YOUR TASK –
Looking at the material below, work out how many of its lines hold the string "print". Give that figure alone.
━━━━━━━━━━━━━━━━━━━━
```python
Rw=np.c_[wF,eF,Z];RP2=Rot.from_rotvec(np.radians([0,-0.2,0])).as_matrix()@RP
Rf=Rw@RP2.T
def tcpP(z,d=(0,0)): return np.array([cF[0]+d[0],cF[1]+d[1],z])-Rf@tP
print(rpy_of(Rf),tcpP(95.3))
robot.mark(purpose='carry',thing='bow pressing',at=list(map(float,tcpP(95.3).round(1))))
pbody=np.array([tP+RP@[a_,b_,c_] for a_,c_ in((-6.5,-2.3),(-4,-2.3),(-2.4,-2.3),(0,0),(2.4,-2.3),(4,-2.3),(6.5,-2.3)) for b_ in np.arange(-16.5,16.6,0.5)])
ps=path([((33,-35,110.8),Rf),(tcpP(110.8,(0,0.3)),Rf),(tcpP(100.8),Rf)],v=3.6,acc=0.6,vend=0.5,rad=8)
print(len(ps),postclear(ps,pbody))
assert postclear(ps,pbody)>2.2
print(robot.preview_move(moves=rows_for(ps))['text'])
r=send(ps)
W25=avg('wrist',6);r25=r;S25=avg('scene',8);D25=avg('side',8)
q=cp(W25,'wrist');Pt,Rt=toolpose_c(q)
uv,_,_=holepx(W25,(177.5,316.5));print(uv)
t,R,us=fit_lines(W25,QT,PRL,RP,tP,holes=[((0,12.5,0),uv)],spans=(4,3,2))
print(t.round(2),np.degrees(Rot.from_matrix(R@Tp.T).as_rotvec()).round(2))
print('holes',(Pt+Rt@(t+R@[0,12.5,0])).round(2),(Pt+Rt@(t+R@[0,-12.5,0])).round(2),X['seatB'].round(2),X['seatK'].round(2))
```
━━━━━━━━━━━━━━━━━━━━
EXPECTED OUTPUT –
6